Since they married, he'd written a love letter or two. The one in which he plagiarized a passage from Duff Cooper had been a hit. Cooper had enjoyed a career of writing torrid love letters to his wife, Diana, before dying at sea in '54. But the letter currently under consideration would have to come entirely from his own striving.

Gus was awake and panting at his feet.

The red leash that his hundred-and-ten-pound Bouvier had worn was of course too large for a rescue of thirty-three pounds soaking wet. He had punched a few holes and used his leather cutter to nip the excess.

Out they went into the mountain fog.

So far, November was an unseasonably warm month, not cold enough for a fire on the hearth.
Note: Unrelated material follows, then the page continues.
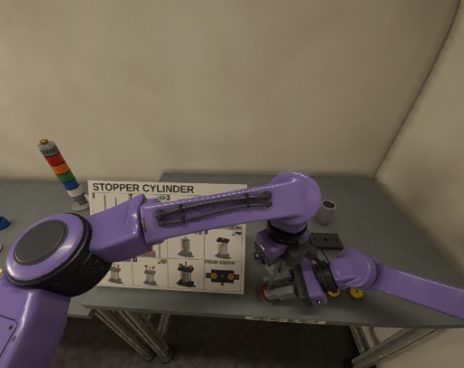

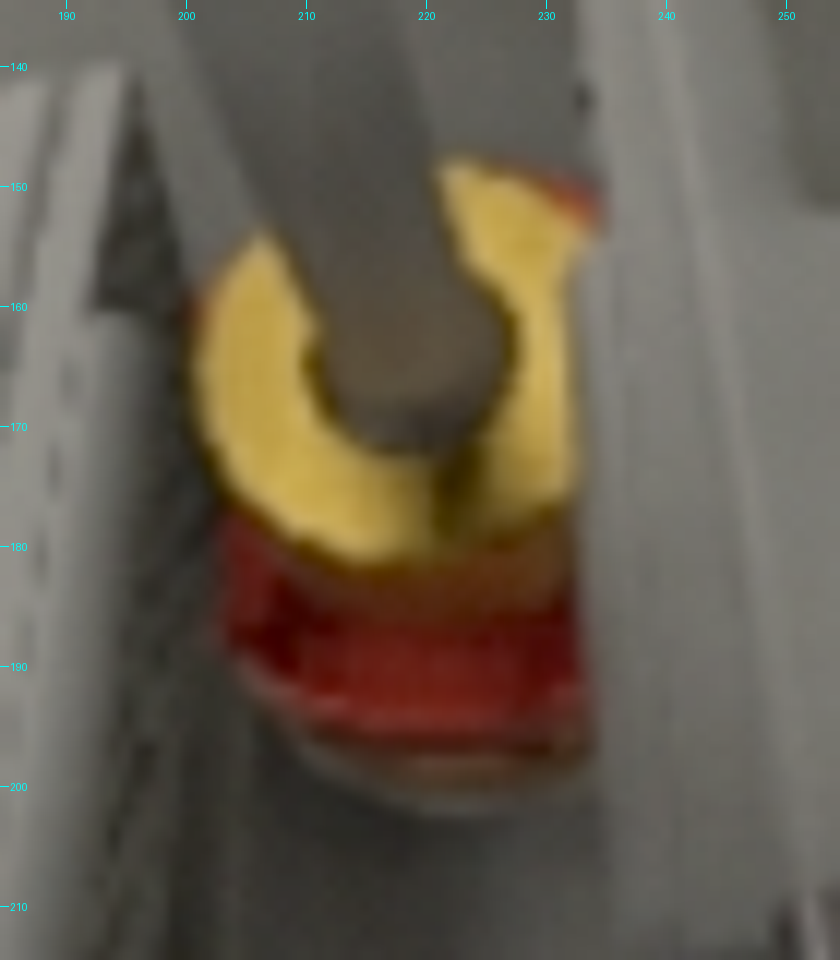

This weekend would be different; the temperature was predicted to drop by several degrees, and they had a half-cord of hardwood he was itching to burn.

This was ground fog; those headed down the mountain would be driving the first few miles in a cloud. He was a fog fan. And no wonder—he was Irish. Gus also had a touch of the Irish. His dog was fond of music; had once lapped up a spilled Guinness at a Meadowgate party; and was inclined to good humor often resulting in a grin.